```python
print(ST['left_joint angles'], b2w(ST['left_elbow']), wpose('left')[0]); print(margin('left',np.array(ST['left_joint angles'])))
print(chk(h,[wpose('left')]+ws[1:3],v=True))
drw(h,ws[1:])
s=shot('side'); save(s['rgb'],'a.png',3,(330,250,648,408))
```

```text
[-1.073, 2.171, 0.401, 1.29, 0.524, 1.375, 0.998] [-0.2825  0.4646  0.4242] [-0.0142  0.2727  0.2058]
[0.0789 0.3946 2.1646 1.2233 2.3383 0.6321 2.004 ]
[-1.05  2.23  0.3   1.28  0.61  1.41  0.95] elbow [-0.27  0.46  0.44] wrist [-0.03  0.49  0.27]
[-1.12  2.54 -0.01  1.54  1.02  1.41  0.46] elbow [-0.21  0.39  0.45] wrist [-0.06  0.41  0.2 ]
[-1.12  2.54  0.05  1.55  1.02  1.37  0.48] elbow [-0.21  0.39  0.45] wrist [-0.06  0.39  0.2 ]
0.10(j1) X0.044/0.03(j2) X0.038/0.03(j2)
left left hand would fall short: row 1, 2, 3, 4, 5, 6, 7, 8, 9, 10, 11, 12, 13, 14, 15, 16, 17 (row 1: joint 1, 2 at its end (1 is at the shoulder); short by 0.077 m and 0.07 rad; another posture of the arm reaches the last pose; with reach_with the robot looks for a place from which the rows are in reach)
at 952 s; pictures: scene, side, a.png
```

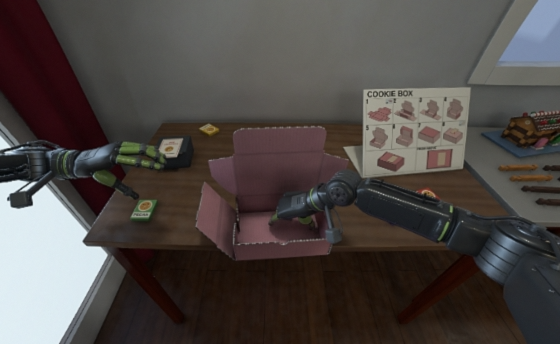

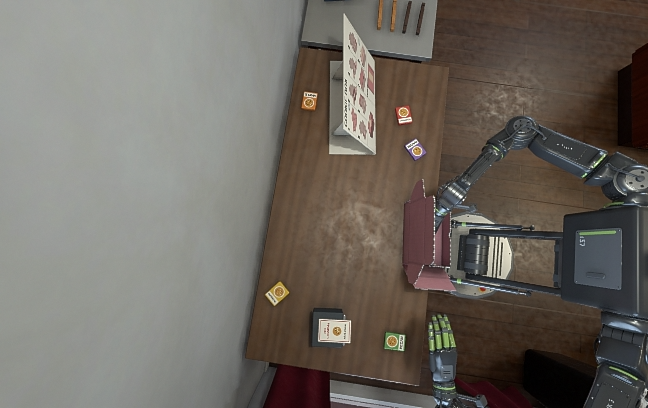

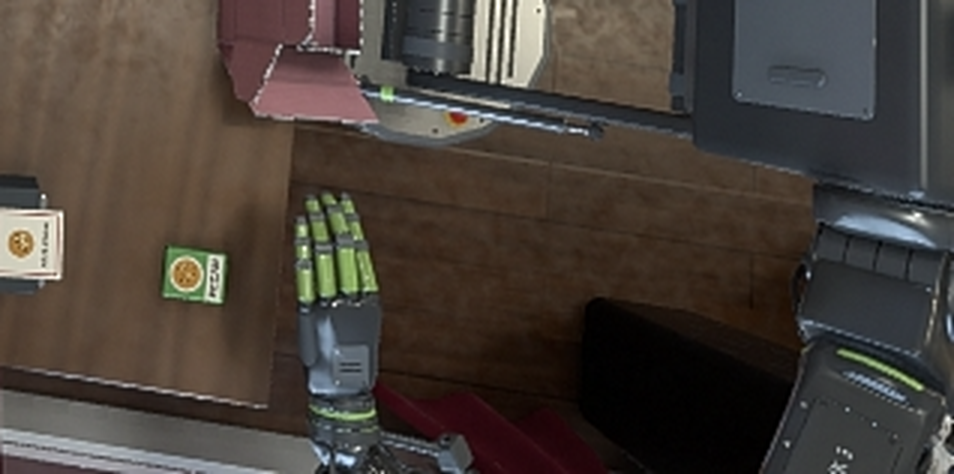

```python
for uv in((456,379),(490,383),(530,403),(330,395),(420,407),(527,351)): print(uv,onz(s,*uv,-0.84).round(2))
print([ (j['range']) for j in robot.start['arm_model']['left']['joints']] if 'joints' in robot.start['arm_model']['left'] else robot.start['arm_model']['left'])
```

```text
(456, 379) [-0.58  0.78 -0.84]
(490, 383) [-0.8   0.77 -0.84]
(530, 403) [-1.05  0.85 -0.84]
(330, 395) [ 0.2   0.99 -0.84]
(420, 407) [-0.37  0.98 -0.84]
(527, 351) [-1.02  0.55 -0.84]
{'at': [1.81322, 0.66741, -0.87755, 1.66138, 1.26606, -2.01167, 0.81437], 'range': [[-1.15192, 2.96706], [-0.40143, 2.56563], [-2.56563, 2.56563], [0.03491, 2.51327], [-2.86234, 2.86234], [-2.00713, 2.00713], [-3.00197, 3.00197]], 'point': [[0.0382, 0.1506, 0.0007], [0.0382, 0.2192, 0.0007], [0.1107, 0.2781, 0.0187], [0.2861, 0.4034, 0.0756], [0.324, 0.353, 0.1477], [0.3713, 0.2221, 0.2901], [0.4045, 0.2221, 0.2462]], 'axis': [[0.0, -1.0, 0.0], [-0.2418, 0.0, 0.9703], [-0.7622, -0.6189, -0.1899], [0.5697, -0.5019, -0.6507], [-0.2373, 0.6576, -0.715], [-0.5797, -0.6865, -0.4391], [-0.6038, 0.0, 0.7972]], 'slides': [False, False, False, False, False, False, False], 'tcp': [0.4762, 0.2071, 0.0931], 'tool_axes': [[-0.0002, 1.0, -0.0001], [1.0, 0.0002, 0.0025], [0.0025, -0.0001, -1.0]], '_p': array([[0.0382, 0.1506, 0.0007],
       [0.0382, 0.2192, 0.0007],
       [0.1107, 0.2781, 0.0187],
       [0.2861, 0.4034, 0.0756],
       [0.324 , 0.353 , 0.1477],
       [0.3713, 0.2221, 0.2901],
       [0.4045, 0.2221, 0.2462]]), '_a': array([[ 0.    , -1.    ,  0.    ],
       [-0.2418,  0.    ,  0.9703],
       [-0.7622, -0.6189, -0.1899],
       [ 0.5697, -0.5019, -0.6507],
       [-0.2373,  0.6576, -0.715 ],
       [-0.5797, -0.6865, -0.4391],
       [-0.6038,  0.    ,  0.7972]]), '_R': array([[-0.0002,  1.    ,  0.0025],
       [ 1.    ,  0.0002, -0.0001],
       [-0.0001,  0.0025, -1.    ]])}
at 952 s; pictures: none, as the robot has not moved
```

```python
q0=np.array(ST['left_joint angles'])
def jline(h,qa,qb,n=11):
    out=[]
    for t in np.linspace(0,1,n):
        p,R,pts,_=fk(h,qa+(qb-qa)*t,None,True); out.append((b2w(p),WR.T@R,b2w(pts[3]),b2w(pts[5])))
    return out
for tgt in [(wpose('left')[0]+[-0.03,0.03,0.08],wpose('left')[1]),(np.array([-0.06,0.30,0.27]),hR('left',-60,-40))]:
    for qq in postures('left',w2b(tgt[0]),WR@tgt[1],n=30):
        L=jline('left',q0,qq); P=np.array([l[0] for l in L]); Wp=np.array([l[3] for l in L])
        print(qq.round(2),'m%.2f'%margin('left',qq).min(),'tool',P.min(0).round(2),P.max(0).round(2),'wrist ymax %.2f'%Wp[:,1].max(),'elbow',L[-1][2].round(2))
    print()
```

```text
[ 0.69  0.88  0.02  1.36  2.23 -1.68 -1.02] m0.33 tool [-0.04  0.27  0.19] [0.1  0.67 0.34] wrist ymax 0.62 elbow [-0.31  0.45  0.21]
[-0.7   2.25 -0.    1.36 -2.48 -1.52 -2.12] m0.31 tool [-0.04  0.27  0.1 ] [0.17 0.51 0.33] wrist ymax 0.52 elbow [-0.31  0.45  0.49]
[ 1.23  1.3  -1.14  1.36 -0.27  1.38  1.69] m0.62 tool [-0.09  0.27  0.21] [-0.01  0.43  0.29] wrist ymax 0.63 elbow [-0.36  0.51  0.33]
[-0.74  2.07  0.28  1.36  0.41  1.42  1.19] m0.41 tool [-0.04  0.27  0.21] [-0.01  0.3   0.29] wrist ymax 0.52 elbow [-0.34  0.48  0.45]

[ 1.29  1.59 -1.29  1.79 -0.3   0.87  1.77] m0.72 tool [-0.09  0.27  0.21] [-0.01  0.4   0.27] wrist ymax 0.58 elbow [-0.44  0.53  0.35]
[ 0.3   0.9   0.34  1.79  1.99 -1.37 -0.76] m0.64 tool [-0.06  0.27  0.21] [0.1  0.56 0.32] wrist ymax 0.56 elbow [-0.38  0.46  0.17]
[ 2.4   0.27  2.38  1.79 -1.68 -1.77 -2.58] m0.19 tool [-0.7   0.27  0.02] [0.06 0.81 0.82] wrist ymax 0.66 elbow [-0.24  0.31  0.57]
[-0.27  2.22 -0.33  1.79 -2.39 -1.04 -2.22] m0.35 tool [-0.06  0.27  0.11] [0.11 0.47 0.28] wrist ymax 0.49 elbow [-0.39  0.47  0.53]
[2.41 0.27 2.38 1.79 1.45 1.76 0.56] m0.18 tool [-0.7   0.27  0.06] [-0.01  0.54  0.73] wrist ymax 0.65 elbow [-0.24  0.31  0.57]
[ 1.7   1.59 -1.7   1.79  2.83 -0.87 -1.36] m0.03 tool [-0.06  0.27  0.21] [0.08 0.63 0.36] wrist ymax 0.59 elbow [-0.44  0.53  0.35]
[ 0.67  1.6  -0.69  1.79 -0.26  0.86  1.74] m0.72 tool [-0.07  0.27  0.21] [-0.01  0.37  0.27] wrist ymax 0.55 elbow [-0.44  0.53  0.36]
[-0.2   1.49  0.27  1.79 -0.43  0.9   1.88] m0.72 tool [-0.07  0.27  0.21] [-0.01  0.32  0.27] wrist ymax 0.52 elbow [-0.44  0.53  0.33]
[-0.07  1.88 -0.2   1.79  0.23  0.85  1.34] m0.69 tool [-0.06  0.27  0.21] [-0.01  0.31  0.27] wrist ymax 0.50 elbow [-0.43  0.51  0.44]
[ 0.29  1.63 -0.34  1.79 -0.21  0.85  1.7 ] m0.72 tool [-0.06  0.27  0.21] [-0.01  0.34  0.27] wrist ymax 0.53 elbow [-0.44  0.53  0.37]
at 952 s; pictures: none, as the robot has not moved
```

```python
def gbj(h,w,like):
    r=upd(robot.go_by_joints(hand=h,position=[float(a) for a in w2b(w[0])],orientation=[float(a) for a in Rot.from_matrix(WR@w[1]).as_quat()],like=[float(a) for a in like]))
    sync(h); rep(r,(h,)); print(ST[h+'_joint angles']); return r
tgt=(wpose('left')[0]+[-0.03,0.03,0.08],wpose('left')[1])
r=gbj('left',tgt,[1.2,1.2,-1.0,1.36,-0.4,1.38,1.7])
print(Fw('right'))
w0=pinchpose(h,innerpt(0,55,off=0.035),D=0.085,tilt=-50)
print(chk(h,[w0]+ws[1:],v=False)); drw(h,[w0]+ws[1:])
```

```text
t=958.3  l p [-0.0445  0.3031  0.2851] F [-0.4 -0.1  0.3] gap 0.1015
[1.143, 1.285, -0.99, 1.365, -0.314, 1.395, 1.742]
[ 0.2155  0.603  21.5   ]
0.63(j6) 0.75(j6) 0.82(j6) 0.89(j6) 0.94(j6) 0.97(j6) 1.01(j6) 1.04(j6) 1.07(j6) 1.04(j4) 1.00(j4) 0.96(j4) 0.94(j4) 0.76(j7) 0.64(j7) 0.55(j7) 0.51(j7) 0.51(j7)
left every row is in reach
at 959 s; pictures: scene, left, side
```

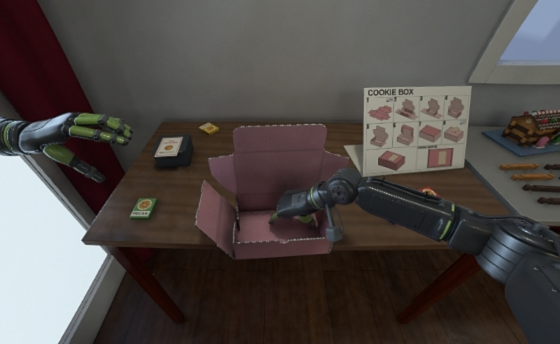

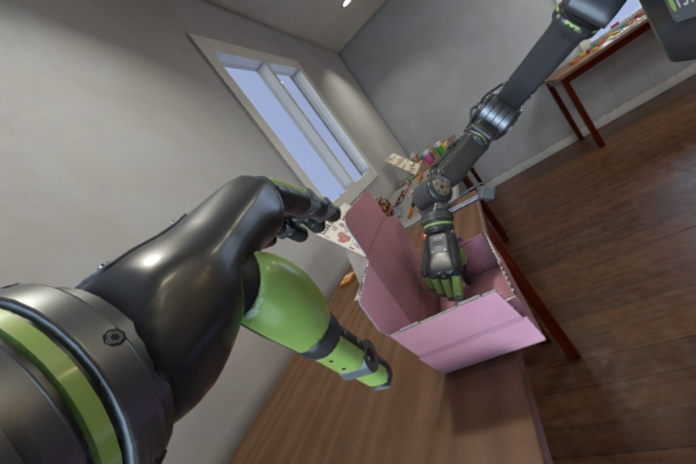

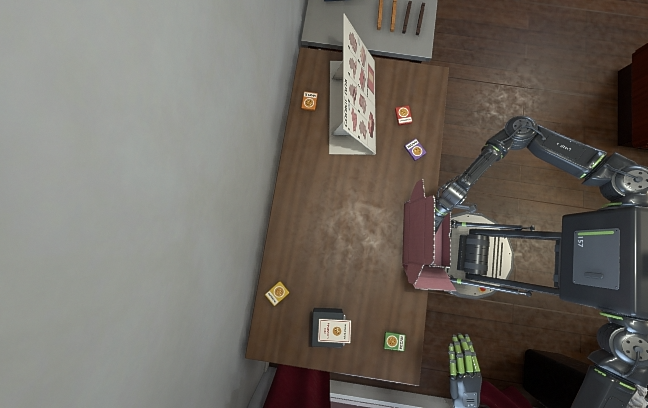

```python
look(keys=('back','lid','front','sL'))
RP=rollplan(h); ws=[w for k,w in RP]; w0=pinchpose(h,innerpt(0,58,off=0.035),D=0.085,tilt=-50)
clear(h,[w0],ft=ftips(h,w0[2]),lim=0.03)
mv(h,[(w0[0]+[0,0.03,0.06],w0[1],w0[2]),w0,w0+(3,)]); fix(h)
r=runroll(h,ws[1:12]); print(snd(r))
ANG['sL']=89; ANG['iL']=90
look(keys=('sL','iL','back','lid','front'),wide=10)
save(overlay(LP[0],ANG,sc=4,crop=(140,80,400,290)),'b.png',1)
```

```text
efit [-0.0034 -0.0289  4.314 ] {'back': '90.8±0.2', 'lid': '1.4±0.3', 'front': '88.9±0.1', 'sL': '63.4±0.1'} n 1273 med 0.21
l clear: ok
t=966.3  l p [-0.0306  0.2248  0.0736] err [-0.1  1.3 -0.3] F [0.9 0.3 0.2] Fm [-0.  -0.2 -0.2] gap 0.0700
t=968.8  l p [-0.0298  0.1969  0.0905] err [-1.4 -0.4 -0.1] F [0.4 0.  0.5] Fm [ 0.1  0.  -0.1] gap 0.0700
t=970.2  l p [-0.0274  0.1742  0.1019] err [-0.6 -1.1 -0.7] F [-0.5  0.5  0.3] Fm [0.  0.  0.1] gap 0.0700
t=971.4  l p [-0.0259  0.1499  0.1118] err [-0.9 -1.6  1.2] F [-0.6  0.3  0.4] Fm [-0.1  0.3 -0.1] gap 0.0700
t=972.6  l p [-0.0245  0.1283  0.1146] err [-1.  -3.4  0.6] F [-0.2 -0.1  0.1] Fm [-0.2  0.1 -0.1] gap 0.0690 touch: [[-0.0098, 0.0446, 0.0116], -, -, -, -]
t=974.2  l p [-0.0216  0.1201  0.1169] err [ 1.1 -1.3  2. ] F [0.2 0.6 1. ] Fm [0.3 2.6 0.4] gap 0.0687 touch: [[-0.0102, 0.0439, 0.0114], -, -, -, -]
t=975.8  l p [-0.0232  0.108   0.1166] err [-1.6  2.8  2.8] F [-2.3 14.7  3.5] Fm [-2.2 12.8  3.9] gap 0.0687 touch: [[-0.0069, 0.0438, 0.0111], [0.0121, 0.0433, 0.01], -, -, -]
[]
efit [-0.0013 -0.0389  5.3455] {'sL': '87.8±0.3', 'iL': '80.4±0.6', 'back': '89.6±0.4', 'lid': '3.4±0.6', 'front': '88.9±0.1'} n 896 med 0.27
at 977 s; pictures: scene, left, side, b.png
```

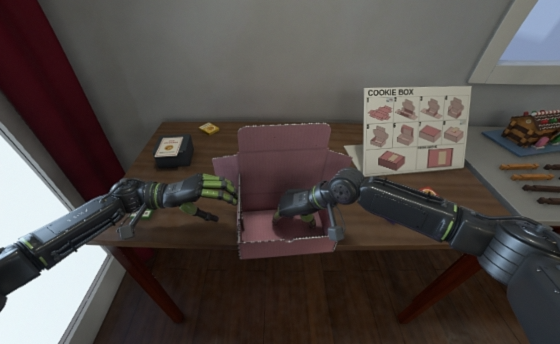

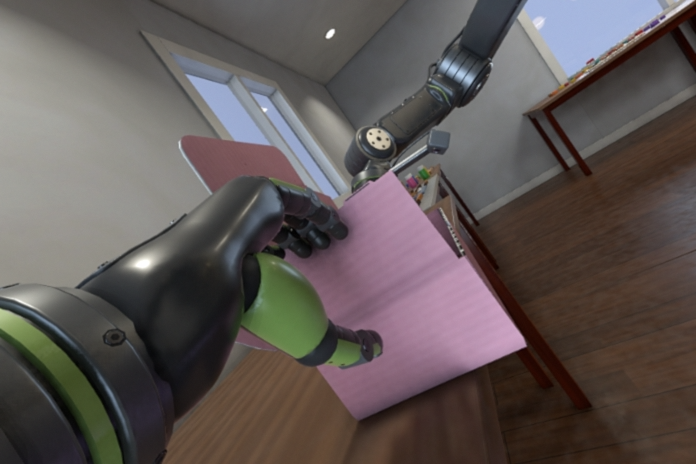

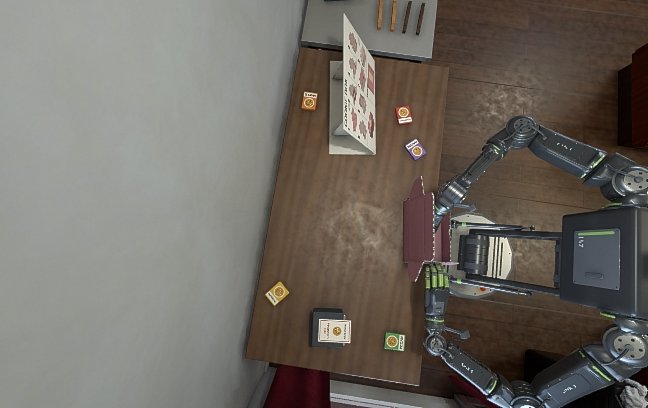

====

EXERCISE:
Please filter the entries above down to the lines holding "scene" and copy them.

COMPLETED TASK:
at 952 s; pictures: scene, side, a.png
at 959 s; pictures: scene, left, side
at 977 s; pictures: scene, left, side, b.png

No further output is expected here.